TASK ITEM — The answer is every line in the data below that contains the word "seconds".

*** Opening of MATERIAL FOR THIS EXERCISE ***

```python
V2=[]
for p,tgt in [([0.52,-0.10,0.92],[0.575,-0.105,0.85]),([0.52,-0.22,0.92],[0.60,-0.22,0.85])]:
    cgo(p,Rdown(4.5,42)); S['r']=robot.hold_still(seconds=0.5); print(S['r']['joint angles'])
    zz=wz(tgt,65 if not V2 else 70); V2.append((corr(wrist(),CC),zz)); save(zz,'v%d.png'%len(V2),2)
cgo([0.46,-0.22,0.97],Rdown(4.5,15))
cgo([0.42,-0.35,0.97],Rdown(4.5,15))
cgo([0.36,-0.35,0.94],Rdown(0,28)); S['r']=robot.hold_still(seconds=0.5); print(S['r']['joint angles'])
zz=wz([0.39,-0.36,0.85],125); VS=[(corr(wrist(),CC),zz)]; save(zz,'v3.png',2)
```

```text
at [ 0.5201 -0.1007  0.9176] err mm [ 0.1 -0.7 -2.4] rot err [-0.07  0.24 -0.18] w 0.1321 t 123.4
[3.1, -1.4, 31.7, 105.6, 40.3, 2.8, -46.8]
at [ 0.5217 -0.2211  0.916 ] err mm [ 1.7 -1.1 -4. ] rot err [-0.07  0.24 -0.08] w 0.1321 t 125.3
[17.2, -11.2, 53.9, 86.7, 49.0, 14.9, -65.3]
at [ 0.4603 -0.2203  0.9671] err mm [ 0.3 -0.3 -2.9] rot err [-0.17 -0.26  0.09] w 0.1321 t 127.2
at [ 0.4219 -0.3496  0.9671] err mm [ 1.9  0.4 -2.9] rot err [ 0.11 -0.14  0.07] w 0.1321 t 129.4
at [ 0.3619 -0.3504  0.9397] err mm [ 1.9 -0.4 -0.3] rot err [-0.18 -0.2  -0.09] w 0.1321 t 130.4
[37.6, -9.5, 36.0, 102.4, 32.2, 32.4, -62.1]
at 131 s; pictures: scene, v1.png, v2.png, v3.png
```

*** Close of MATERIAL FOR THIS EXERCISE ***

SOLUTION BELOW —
    cgo(p,Rdown(4.5,42)); S['r']=robot.hold_still(seconds=0.5); print(S['r']['joint angles'])
cgo([0.36,-0.35,0.94],Rdown(0,28)); S['r']=robot.hold_still(seconds=0.5); print(S['r']['joint angles'])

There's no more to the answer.